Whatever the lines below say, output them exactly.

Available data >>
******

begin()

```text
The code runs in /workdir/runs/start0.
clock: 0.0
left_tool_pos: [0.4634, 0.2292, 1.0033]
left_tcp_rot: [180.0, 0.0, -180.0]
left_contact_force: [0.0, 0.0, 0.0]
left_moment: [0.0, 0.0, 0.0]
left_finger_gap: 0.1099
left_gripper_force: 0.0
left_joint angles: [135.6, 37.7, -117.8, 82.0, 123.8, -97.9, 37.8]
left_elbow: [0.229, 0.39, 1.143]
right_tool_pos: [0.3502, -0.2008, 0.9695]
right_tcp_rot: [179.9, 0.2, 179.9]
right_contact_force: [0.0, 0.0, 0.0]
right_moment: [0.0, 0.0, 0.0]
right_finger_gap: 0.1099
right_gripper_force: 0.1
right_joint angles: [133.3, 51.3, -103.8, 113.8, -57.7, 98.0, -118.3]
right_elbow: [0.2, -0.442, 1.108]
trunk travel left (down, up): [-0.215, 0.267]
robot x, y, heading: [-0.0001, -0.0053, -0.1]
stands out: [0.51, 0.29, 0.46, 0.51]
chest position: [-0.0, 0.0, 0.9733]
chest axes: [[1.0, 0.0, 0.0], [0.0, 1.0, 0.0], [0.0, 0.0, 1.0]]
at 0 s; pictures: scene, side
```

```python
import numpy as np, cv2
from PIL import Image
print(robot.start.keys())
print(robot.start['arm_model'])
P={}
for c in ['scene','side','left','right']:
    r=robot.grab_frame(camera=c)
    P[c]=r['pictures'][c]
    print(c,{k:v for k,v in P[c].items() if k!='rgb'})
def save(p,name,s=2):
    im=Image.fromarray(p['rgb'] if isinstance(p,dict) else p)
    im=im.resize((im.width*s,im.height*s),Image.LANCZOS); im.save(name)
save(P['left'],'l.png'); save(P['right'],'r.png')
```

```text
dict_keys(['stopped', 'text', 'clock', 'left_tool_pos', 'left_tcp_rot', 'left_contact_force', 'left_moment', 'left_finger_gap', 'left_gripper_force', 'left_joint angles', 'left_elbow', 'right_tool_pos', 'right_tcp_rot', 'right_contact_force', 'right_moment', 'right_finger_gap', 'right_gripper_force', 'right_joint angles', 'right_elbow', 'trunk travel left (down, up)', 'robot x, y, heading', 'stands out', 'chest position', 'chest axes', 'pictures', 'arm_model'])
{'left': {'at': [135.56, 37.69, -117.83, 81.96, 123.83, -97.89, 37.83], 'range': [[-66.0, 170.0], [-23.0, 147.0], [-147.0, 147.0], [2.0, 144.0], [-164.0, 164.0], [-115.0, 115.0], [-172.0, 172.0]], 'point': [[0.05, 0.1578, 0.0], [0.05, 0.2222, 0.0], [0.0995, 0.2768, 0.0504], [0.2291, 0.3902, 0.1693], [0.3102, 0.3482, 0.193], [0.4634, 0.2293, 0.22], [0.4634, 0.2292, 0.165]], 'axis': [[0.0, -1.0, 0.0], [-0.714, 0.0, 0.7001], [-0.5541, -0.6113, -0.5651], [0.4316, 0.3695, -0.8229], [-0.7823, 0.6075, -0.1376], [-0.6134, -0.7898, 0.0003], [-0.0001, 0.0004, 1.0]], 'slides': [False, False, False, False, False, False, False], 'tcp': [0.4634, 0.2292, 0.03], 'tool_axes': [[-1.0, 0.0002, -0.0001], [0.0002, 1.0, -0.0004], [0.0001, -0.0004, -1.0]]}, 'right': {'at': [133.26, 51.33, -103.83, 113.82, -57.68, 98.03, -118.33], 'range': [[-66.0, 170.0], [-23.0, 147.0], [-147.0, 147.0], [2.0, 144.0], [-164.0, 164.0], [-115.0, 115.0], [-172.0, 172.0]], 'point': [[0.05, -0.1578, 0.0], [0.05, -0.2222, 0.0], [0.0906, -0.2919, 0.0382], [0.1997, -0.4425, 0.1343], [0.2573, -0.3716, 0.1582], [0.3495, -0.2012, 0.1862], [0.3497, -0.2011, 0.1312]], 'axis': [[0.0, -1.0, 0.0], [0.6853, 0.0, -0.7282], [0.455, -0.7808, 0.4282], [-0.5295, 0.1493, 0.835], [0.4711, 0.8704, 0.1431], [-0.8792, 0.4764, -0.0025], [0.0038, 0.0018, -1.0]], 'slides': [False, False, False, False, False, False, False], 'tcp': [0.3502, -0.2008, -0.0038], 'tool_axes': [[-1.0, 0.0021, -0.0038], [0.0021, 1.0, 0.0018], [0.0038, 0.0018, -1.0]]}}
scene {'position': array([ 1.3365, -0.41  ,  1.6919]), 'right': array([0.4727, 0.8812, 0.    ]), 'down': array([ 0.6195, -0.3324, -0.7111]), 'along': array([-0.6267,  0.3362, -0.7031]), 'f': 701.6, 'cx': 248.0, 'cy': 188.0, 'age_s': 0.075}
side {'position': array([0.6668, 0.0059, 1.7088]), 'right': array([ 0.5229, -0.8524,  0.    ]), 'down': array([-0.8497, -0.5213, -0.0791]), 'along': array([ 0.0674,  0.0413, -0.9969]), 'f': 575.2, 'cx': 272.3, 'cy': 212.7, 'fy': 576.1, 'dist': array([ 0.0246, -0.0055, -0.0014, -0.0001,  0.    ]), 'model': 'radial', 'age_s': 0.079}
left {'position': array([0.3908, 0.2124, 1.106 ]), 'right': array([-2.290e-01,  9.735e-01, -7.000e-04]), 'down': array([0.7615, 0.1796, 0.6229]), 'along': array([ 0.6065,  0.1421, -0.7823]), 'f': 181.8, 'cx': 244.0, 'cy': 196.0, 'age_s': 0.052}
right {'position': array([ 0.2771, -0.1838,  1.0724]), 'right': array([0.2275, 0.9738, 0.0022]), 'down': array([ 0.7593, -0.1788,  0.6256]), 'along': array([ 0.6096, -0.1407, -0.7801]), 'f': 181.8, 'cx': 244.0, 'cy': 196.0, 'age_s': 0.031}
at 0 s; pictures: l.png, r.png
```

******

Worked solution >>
begin()

```text
The code runs in /workdir/runs/start0.
clock: 0.0
left_tool_pos: [0.4634, 0.2292, 1.0033]
left_tcp_rot: [180.0, 0.0, -180.0]
left_contact_force: [0.0, 0.0, 0.0]
left_moment: [0.0, 0.0, 0.0]
left_finger_gap: 0.1099
left_gripper_force: 0.0
left_joint angles: [135.6, 37.7, -117.8, 82.0, 123.8, -97.9, 37.8]
left_elbow: [0.229, 0.39, 1.143]
right_tool_pos: [0.3502, -0.2008, 0.9695]
right_tcp_rot: [179.9, 0.2, 179.9]
right_contact_force: [0.0, 0.0, 0.0]
right_moment: [0.0, 0.0, 0.0]
right_finger_gap: 0.1099
right_gripper_force: 0.1
right_joint angles: [133.3, 51.3, -103.8, 113.8, -57.7, 98.0, -118.3]
right_elbow: [0.2, -0.442, 1.108]
trunk travel left (down, up): [-0.215, 0.267]
robot x, y, heading: [-0.0001, -0.0053, -0.1]
stands out: [0.51, 0.29, 0.46, 0.51]
chest position: [-0.0, 0.0, 0.9733]
chest axes: [[1.0, 0.0, 0.0], [0.0, 1.0, 0.0], [0.0, 0.0, 1.0]]
at 0 s; pictures: scene, side
```

```python
import numpy as np, cv2
from PIL import Image
print(robot.start.keys())
print(robot.start['arm_model'])
P={}
for c in ['scene','side','left','right']:
    r=robot.grab_frame(camera=c)
    P[c]=r['pictures'][c]
    print(c,{k:v for k,v in P[c].items() if k!='rgb'})
def save(p,name,s=2):
    im=Image.fromarray(p['rgb'] if isinstance(p,dict) else p)
    im=im.resize((im.width*s,im.height*s),Image.LANCZOS); im.save(name)
save(P['left'],'l.png'); save(P['right'],'r.png')
```

```text
dict_keys(['stopped', 'text', 'clock', 'left_tool_pos', 'left_tcp_rot', 'left_contact_force', 'left_moment', 'left_finger_gap', 'left_gripper_force', 'left_joint angles', 'left_elbow', 'right_tool_pos', 'right_tcp_rot', 'right_contact_force', 'right_moment', 'right_finger_gap', 'right_gripper_force', 'right_joint angles', 'right_elbow', 'trunk travel left (down, up)', 'robot x, y, heading', 'stands out', 'chest position', 'chest axes', 'pictures', 'arm_model'])
{'left': {'at': [135.56, 37.69, -117.83, 81.96, 123.83, -97.89, 37.83], 'range': [[-66.0, 170.0], [-23.0, 147.0], [-147.0, 147.0], [2.0, 144.0], [-164.0, 164.0], [-115.0, 115.0], [-172.0, 172.0]], 'point': [[0.05, 0.1578, 0.0], [0.05, 0.2222, 0.0], [0.0995, 0.2768, 0.0504], [0.2291, 0.3902, 0.1693], [0.3102, 0.3482, 0.193], [0.4634, 0.2293, 0.22], [0.4634, 0.2292, 0.165]], 'axis': [[0.0, -1.0, 0.0], [-0.714, 0.0, 0.7001], [-0.5541, -0.6113, -0.5651], [0.4316, 0.3695, -0.8229], [-0.7823, 0.6075, -0.1376], [-0.6134, -0.7898, 0.0003], [-0.0001, 0.0004, 1.0]], 'slides': [False, False, False, False, False, False, False], 'tcp': [0.4634, 0.2292, 0.03], 'tool_axes': [[-1.0, 0.0002, -0.0001], [0.0002, 1.0, -0.0004], [0.0001, -0.0004, -1.0]]}, 'right': {'at': [133.26, 51.33, -103.83, 113.82, -57.68, 98.03, -118.33], 'range': [[-66.0, 170.0], [-23.0, 147.0], [-147.0, 147.0], [2.0, 144.0], [-164.0, 164.0], [-115.0, 115.0], [-172.0, 172.0]], 'point': [[0.05, -0.1578, 0.0], [0.05, -0.2222, 0.0], [0.0906, -0.2919, 0.0382], [0.1997, -0.4425, 0.1343], [0.2573, -0.3716, 0.1582], [0.3495, -0.2012, 0.1862], [0.3497, -0.2011, 0.1312]], 'axis': [[0.0, -1.0, 0.0], [0.6853, 0.0, -0.7282], [0.455, -0.7808, 0.4282], [-0.5295, 0.1493, 0.835], [0.4711, 0.8704, 0.1431], [-0.8792, 0.4764, -0.0025], [0.0038, 0.0018, -1.0]], 'slides': [False, False, False, False, False, False, False], 'tcp': [0.3502, -0.2008, -0.0038], 'tool_axes': [[-1.0, 0.0021, -0.0038], [0.0021, 1.0, 0.0018], [0.0038, 0.0018, -1.0]]}}
scene {'position': array([ 1.3365, -0.41  ,  1.6919]), 'right': array([0.4727, 0.8812, 0.    ]), 'down': array([ 0.6195, -0.3324, -0.7111]), 'along': array([-0.6267,  0.3362, -0.7031]), 'f': 701.6, 'cx': 248.0, 'cy': 188.0, 'age_s': 0.075}
side {'position': array([0.6668, 0.0059, 1.7088]), 'right': array([ 0.5229, -0.8524,  0.    ]), 'down': array([-0.8497, -0.5213, -0.0791]), 'along': array([ 0.0674,  0.0413, -0.9969]), 'f': 575.2, 'cx': 272.3, 'cy': 212.7, 'fy': 576.1, 'dist': array([ 0.0246, -0.0055, -0.0014, -0.0001,  0.    ]), 'model': 'radial', 'age_s': 0.079}
left {'position': array([0.3908, 0.2124, 1.106 ]), 'right': array([-2.290e-01,  9.735e-01, -7.000e-04]), 'down': array([0.7615, 0.1796, 0.6229]), 'along': array([ 0.6065,  0.1421, -0.7823]), 'f': 181.8, 'cx': 244.0, 'cy': 196.0, 'age_s': 0.052}
right {'position': array([ 0.2771, -0.1838,  1.0724]), 'right': array([0.2275, 0.9738, 0.0022]), 'down': array([ 0.7593, -0.1788,  0.6256]), 'along': array([ 0.6096, -0.1407, -0.7801]), 'f': 181.8, 'cx': 244.0, 'cy': 196.0, 'age_s': 0.031}
at 0 s; pictures: l.png, r.png
```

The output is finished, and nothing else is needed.